Overview
Myocarditis is the acute or chronic inflammation of the myocardium. Continued inflammation and destruction of the myocardium can lead to dilated cardiomyopathy. It is a diagnosis that should be considered in younger patients with chest pain.
Epidemiology
- Seen more in younger people (<50) but can affect all age groups
- Incidence is slightly higher in men
Causes
- Viral infection
- The most common cause – coxsackievirus, adenovirus, parvovirus B19, enteroviruses, HIV, Epstein-Barr Virus, hepatitis A, and hepatitis C
- Bacterial infection:
- Diphtheria, syphilis, tuberculosis, Lyme disease, leptospirosis
- Fungal infection
- Candida species, Aspergillus
- Protozoal infection
- Chagas’ disease, toxoplasmosis, malaria
- Autoimmune causes:
- Drugs:
- Ethanol, doxorubicin, lithium, cocaine, cyclophosphamide
Presentation
The presentation can vary from asymptomatic with ECG changes to fulminant heart failure, arrhythmias, and cardiac arrest. Common presentations are:
- There is often a history of a viral infection 2-3 weeks prior
- Chest pain
- Dyspnoea
- Orthopnoea
- Syncope
- Fatigue
- Palpitations
- May have soft S1
- May have S3 or S4 gallop
Differential Diagnoses
Pericarditis
- Both present very similarly and it can be difficult to tell them apart
- Symptoms of heart failure suggest myocarditis
- Echocardiography shows left ventricular (LV) dysfunction in myocarditis but not pericarditis
Takotsubo cardiomyopathy
- Both present very similarly and it can be difficult to tell them apart
- There may be a history of an acute emotional or physical stressor within the 2 weeks prior
Acute coronary syndrome
- Patients tend to be older
- Patients tend to have risk factors for atherosclerotic disease
Investigations
All patients
- 12-lead ECG:
- May show non-specific ST and T-wave changes such as ST elevation and ST depression
- Chest x-ray:
- Ordered in any patient with shortness of breath
- May show pulmonary infiltrates if myocardial-induced heart failure develops
- Cardiac troponins:
- May be elevated
- To screen for myocardial infarction
- NT-proBNP:
- May be elevated if myocarditis-induced heart failure develops
- Echocardiogram:
- Shows global and regional LV motion abnormalities and dilation
Management
All patients
Management involves treating the underlying cause and is supportive if patients have no signs of LV dysfunction. Corticosteroids may be used if there is an underlying autoimmune aetiology.

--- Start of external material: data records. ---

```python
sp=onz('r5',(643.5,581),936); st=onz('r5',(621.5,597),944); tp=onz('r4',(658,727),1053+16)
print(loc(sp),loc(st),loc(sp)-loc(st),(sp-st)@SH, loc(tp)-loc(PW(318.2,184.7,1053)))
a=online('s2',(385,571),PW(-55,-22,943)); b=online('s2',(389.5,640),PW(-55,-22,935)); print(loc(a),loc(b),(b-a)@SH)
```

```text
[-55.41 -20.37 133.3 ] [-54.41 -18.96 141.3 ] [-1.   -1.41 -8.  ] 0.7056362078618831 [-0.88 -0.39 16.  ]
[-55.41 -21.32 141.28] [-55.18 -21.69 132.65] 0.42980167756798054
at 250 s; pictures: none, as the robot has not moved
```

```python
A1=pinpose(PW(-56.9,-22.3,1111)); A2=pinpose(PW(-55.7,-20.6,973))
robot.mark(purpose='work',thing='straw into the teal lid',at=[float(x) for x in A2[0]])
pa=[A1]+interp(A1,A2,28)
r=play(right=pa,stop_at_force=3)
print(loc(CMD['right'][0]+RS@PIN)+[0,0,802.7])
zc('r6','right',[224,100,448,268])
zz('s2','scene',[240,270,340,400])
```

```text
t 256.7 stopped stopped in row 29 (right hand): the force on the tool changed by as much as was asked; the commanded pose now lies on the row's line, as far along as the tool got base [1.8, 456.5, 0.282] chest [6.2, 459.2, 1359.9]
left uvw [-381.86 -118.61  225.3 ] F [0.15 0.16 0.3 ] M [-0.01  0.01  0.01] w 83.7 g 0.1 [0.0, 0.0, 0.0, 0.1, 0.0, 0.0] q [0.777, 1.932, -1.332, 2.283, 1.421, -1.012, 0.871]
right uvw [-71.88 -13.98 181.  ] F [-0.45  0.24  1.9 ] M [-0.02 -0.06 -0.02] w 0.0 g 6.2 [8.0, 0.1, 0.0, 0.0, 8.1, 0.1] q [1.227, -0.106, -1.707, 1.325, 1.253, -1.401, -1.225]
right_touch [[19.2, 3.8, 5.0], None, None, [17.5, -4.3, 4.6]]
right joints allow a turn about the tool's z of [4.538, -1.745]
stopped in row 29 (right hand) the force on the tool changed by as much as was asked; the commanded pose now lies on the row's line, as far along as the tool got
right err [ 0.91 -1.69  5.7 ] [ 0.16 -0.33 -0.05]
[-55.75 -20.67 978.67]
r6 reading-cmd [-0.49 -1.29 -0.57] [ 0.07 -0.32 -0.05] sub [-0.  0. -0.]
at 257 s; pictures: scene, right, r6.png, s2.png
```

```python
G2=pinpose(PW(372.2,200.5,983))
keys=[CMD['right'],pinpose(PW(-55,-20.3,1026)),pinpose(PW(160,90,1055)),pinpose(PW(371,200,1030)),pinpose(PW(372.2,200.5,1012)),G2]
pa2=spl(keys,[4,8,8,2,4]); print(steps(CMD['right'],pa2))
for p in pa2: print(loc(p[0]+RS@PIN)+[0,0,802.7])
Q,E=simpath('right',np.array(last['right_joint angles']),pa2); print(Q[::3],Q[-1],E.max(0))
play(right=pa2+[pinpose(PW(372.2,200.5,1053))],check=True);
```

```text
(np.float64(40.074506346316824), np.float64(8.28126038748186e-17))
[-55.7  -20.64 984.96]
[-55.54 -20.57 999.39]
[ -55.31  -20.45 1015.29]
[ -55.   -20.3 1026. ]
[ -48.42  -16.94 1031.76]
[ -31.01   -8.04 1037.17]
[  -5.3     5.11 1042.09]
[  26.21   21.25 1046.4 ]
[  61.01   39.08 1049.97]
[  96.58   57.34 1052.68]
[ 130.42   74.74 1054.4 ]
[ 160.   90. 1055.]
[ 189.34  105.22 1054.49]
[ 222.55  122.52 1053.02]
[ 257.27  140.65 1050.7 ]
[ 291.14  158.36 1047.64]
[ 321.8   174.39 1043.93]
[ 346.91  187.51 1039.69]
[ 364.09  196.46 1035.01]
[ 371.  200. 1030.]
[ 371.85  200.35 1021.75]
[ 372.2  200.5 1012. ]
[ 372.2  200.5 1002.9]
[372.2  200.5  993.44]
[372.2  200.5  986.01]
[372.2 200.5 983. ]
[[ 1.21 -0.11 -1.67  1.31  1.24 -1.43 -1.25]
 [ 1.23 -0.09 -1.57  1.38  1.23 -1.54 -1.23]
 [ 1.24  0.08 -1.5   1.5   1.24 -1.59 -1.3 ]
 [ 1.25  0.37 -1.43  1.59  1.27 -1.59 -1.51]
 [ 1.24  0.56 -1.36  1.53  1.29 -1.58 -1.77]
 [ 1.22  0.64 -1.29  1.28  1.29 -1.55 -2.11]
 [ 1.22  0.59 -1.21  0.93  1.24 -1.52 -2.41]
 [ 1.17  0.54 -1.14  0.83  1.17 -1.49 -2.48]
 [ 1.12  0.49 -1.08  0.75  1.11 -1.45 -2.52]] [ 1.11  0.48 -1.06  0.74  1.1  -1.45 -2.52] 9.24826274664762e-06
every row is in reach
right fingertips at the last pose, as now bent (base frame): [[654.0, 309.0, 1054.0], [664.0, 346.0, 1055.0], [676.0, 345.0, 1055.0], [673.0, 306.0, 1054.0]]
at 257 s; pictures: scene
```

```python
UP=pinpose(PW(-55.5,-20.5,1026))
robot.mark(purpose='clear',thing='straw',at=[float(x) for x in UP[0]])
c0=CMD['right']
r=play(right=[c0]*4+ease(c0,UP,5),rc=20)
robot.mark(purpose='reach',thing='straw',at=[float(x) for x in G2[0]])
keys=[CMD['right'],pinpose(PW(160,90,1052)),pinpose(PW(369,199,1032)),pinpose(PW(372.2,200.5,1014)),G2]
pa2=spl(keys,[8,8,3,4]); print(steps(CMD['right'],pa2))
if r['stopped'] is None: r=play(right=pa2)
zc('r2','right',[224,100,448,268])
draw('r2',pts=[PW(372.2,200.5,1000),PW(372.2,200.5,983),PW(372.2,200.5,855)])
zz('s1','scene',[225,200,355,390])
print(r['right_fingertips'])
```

If LV dysfunction develops, patients are given heart failure treatment.
Complications
- Arrhythmia e.g. atrial fibrillation or ventricular tachyarrhythmia
- Dilated cardiomyopathy
- Patients should be treated with standard heart failure therapies and referred to a heart failure specialist
- Sudden cardiac death
Prognosis
- The prognosis depends on the patient’s presentation, the LV ejection fraction, and pulmonary artery pressure.